Alabama Passes Bill Restricting Access to DNA Testing for Death Row Prisoners

06.05.09

Alabama lawmakers recently passed a new law that requires the state to collect DNA samples from everyone who is arrested for a felony, including children. The law, which passed on the last day of the recently-concluded legislative session, also restricts access to DNA testing for people convicted of a capital offense and reduces the opportunity for a wrongfully convicted person to prove his innocence through DNA evidence.

Alabama law has long permitted law enforcement officials to collect DNA samples from people who are convicted of certain crimes and to include those samples in the state’s criminal database.
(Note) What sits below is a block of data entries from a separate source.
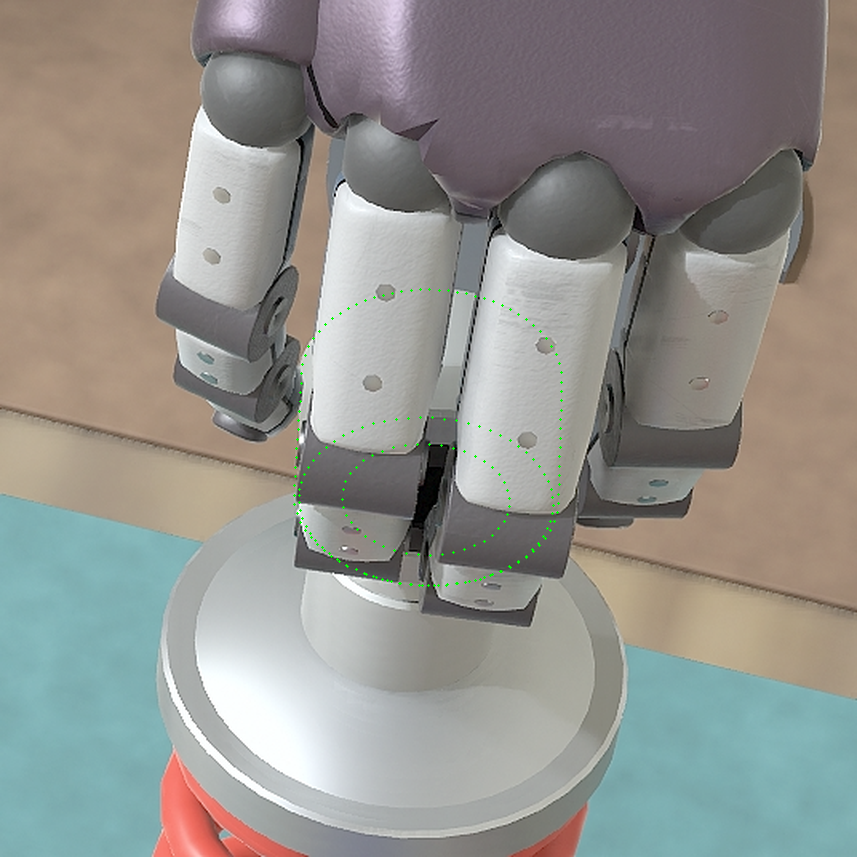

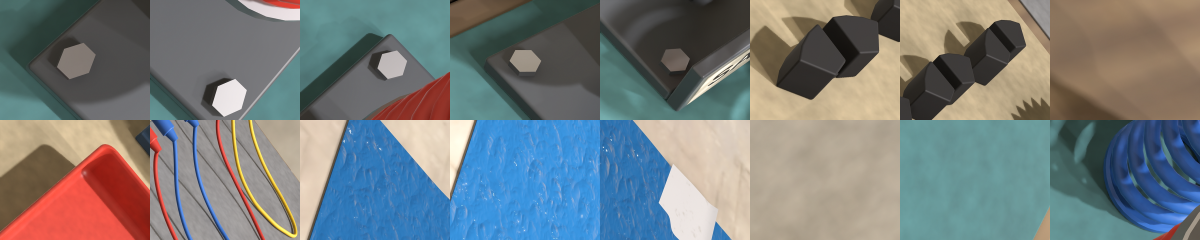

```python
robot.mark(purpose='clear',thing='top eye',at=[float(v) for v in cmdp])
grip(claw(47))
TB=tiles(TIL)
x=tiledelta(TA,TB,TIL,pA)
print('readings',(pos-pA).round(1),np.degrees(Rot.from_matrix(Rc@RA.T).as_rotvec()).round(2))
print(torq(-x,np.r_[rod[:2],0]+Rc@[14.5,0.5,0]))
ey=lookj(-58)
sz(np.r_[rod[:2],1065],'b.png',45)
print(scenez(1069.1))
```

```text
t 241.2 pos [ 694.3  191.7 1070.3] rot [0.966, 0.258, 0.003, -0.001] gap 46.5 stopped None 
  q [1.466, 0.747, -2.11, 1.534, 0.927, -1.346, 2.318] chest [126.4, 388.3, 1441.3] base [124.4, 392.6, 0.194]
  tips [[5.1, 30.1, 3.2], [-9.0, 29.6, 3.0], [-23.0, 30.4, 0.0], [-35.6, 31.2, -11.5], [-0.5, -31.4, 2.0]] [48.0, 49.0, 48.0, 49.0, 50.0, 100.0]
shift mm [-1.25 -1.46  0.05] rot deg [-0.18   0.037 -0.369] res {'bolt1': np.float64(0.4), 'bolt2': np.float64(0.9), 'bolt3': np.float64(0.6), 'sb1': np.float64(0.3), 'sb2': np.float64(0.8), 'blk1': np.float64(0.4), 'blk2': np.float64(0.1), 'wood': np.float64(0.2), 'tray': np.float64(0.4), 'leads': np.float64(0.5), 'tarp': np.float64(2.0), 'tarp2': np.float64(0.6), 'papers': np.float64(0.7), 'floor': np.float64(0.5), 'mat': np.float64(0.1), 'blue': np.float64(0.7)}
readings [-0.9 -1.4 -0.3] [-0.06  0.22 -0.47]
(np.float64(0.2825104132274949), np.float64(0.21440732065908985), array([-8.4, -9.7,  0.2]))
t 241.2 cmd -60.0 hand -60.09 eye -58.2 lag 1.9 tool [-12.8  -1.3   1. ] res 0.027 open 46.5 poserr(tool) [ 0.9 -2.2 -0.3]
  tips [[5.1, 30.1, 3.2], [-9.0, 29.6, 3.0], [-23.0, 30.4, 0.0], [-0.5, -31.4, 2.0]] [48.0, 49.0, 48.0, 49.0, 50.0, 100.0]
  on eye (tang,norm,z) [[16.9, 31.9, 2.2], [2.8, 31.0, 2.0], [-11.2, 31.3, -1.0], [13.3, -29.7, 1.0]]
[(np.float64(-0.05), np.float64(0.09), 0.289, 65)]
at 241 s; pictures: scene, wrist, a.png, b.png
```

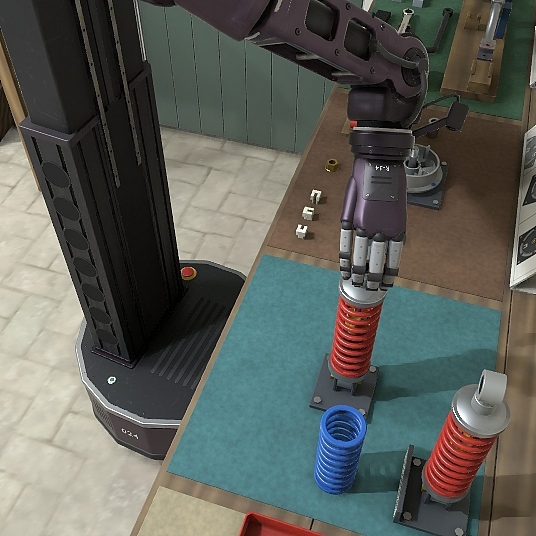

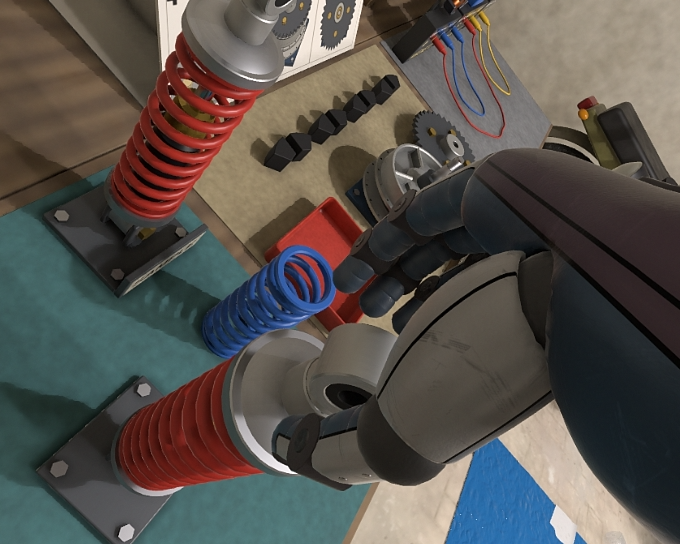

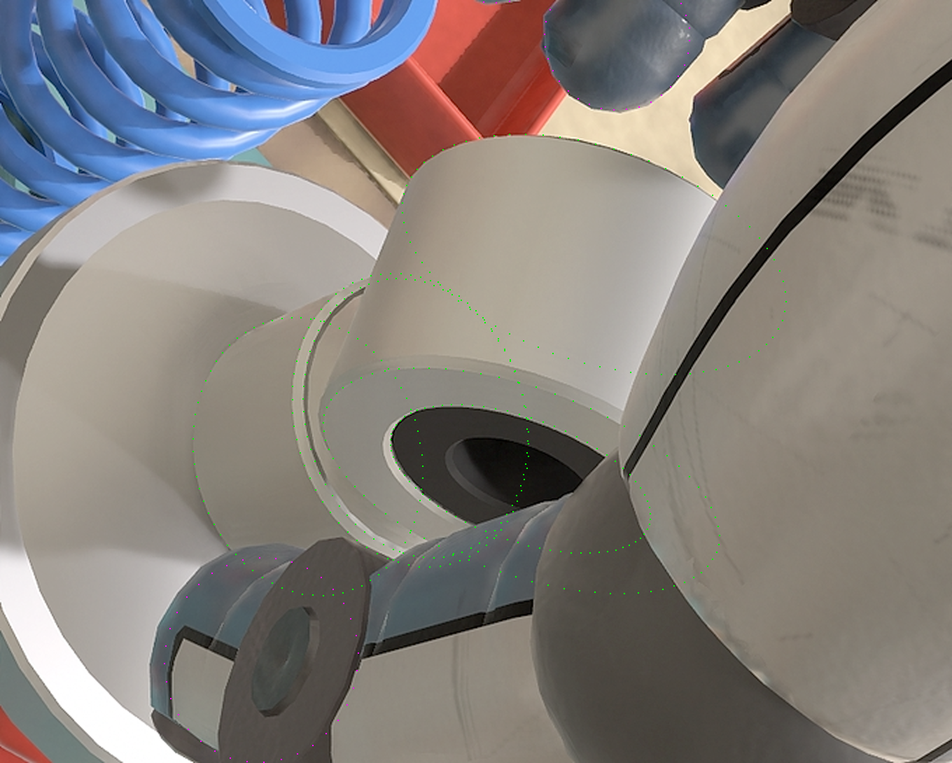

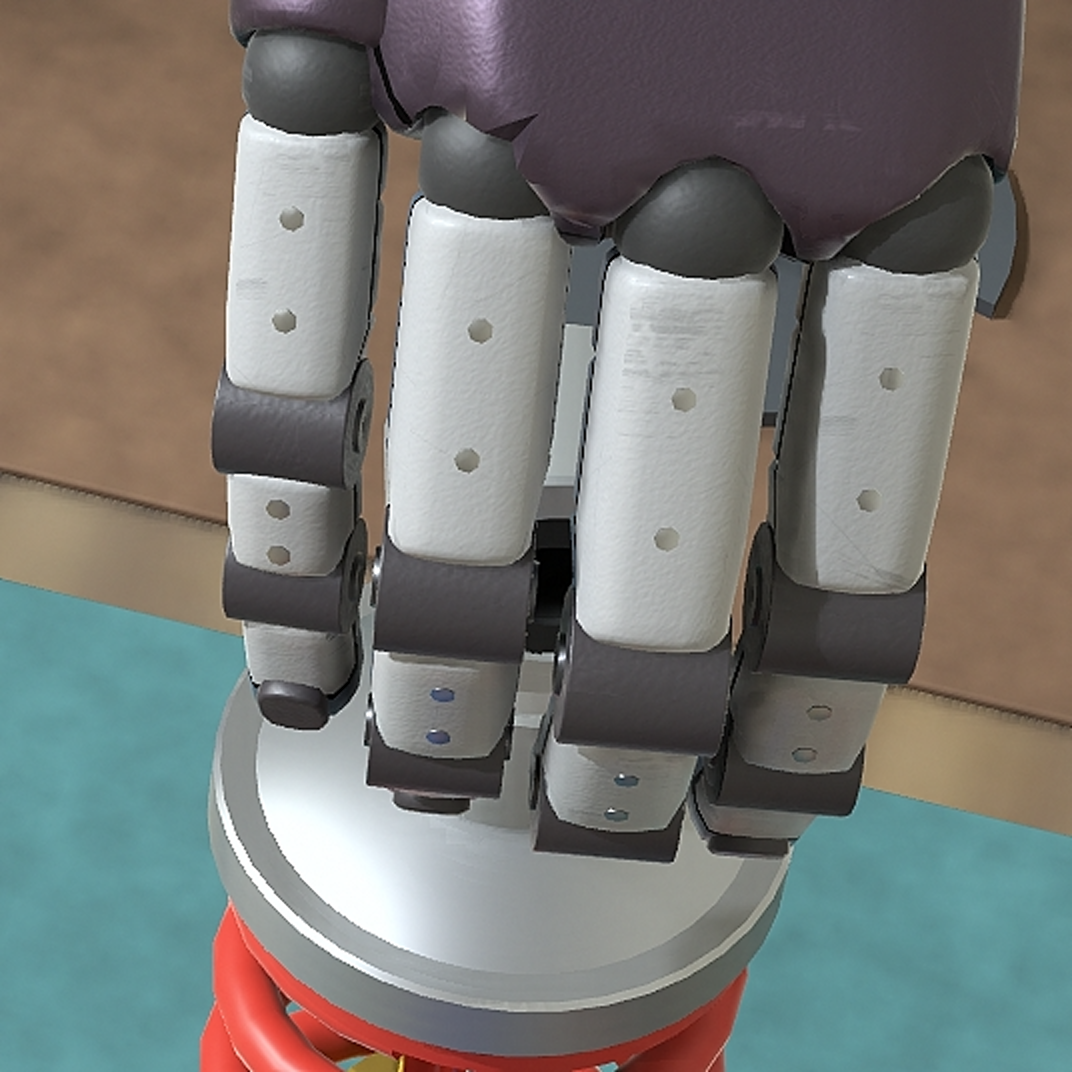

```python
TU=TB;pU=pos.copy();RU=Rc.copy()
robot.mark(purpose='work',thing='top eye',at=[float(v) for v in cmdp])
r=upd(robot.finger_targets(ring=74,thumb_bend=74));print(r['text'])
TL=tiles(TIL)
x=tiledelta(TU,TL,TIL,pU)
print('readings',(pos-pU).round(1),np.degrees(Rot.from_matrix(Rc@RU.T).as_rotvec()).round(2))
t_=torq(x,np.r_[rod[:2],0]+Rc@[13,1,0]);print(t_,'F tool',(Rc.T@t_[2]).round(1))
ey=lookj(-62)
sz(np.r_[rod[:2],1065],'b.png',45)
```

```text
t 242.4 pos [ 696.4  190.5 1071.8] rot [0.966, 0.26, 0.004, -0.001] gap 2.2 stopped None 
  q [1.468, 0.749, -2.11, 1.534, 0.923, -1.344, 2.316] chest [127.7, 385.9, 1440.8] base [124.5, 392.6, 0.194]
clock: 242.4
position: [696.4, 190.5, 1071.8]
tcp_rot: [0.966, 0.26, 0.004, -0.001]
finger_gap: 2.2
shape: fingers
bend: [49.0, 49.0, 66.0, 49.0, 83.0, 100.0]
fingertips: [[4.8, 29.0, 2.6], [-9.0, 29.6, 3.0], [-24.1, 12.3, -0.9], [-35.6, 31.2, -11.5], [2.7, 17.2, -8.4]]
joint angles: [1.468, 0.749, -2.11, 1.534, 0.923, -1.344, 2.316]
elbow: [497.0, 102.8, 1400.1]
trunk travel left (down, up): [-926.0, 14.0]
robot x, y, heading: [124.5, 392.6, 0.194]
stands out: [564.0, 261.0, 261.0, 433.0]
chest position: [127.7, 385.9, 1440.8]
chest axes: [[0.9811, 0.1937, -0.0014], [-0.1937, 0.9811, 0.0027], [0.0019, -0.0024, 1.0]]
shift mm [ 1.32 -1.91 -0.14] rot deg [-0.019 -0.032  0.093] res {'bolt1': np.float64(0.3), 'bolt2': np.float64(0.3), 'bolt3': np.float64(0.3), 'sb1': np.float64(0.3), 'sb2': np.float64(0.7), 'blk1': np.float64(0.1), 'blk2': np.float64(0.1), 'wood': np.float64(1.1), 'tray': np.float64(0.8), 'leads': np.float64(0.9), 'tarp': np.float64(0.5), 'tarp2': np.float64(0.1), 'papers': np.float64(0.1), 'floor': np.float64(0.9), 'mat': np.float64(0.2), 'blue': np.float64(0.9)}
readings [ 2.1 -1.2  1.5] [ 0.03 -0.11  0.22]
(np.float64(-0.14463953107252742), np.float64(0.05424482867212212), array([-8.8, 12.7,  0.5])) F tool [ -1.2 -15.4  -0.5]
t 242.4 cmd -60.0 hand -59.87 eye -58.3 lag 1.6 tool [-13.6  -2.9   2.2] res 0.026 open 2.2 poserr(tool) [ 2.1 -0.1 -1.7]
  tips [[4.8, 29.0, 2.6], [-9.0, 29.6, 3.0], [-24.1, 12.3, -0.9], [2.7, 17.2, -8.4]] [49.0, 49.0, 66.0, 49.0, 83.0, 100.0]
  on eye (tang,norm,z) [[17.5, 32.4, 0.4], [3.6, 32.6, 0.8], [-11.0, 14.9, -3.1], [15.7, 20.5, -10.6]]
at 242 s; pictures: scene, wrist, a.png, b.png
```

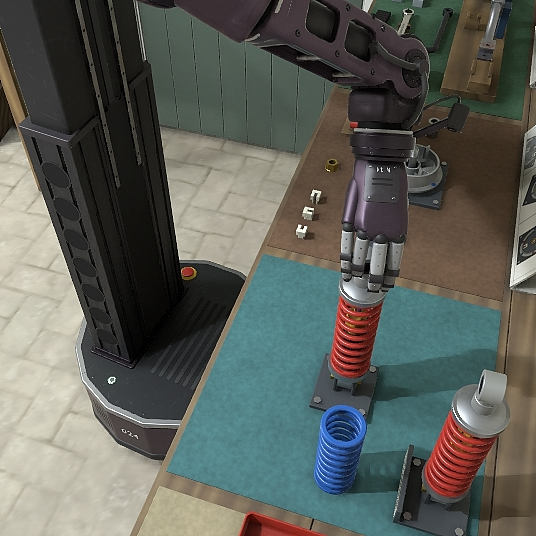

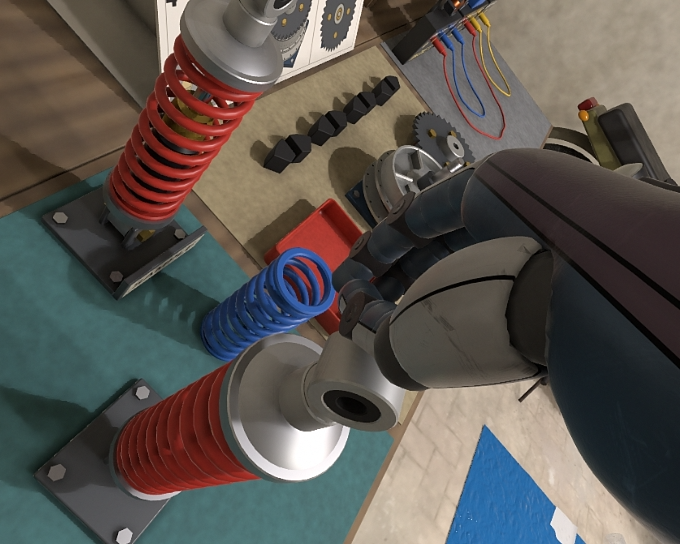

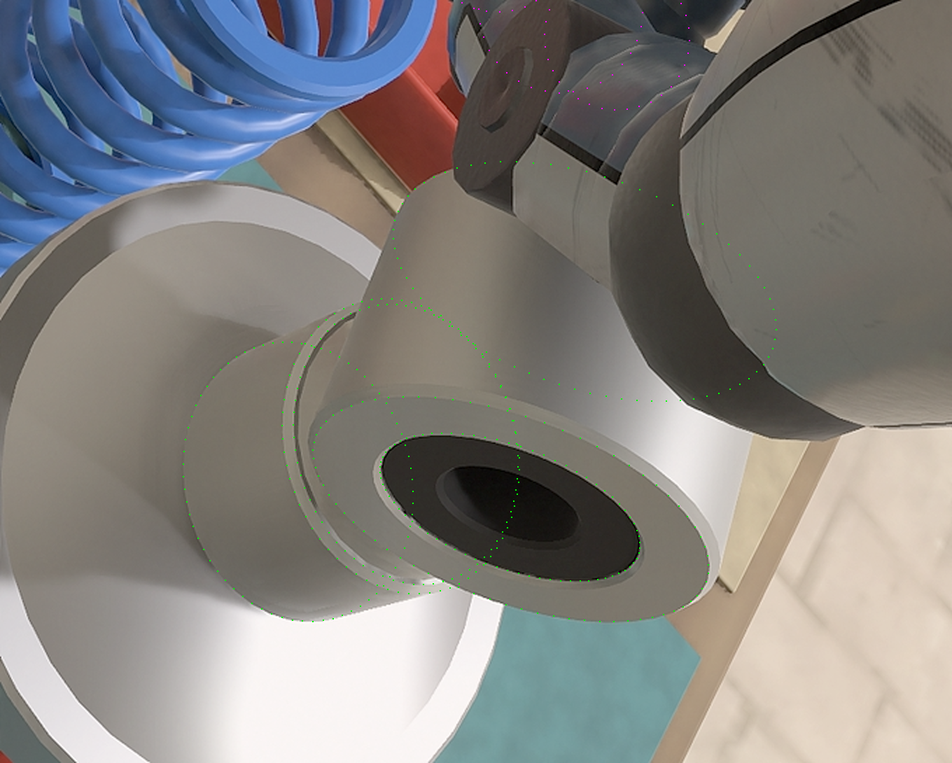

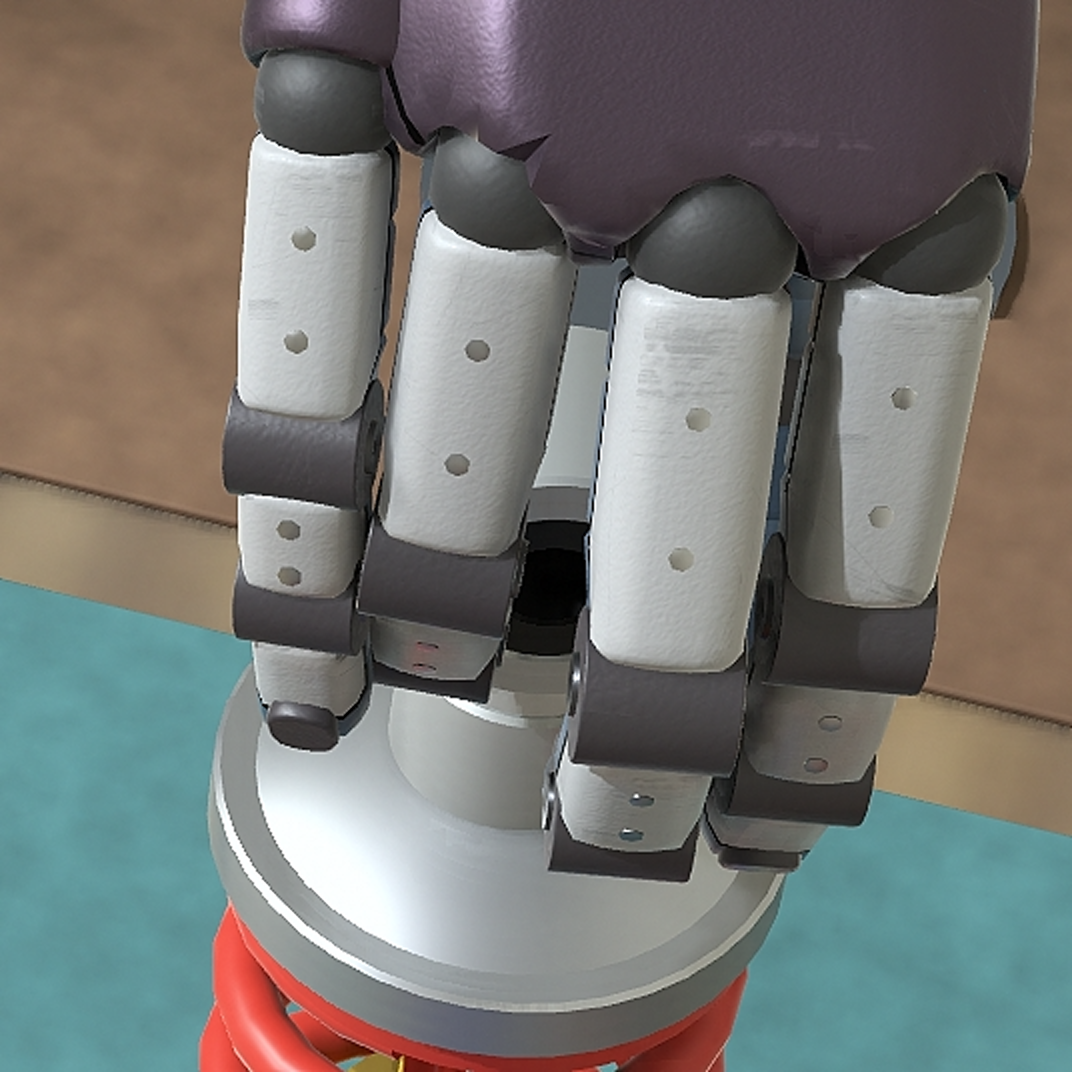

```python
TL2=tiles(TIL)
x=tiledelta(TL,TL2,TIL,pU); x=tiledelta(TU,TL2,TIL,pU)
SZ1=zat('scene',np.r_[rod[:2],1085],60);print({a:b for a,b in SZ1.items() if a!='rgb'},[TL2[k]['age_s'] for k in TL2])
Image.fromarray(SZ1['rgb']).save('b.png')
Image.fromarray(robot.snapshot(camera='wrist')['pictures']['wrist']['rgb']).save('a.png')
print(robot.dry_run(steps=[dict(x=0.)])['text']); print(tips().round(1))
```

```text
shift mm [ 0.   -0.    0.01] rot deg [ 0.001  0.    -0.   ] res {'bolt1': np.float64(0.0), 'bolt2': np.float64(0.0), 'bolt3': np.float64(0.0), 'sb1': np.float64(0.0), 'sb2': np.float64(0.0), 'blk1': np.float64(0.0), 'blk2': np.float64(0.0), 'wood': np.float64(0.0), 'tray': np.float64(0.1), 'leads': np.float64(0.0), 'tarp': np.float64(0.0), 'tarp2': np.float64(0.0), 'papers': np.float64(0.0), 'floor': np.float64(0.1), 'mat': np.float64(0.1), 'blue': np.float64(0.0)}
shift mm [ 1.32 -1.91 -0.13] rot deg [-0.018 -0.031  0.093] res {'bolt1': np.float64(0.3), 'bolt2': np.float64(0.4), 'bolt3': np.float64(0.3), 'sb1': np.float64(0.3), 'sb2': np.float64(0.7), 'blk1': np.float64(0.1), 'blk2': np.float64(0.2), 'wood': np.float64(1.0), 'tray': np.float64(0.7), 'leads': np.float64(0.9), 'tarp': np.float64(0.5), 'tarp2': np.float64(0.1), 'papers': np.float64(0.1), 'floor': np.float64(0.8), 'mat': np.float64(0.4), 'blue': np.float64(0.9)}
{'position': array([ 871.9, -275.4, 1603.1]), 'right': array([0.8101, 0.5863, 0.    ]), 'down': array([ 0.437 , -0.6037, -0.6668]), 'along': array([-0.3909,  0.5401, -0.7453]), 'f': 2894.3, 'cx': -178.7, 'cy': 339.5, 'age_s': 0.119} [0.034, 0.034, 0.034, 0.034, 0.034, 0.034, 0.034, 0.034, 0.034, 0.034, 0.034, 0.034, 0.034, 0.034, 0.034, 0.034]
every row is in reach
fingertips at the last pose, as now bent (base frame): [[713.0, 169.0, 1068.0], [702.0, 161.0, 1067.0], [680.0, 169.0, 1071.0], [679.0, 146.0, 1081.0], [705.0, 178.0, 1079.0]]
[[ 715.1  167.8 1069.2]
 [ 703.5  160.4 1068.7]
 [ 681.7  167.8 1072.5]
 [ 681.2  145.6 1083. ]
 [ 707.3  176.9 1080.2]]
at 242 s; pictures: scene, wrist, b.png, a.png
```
H.B. 146 extends DNA collection to any person, including a child, who is arrested for a felony. This part of the law goes into effect October 1, 2010.

Even if the charges are dropped, the arrested child is adjudicated in juvenile court (where records are kept private to protect the child’s ability to rehabilitate and reintegrate into society), or the arrested person is found not guilty of any crime, there is no way to remove the DNA from the state database.

The new law also makes it more difficult for people convicted of capital murder to prove their innocence through DNA evidence. Since 1973, 133 people in 26 states have been released from death row with evidence of their innocence. Eight people have been exonerated in Alabama after being wrongfully convicted and condemned to die.

Under Alabama’s new law, many of the people who have been exonerated would have been denied access to DNA testing and prevented from proving their innocence. The Alabama law does not allow DNA testing in any case where some DNA testing was done previously – even if the earlier testing was inconclusive, botched, or used outdated techniques.

North Carolina death row inmate Darryl Hunt was exonerated after state-of-the-art DNA testing proved that someone else committed the crime for which he was convicted and sentenced to death. Because DNA evidence from the case was tested earlier, Alabama’s law would have barred Mr. Hunt from the DNA testing that exonerated him and identified the real perpetrator, even though the earlier tests were based on outmoded technology and produced inconclusive results.

In addition, the law imposes strict time limits on an incarcerated person to request DNA testing and requires the filing of a detailed legal pleading. Because Alabama does not provide legal help to people on death row, these requirements will be impossible to meet for most death row prisoners.

In the past decade, state and federal jurisdictions across the country have passed legislation to provide easier, more reliable access to postconviction DNA testing in response to mounting evidence that shocking numbers of innocent people have been convicted and sentenced to death. Alabama’s law runs starkly against this trend by making it significantly more difficult for wrongly convicted people to prove their innocence – and for law enforcement to identify actual perpetrators – through new, improved DNA technology. It also raises serious concerns about privacy by mandating that police take and forever keep DNA from individuals, including children, before they have been found guilty of any crime.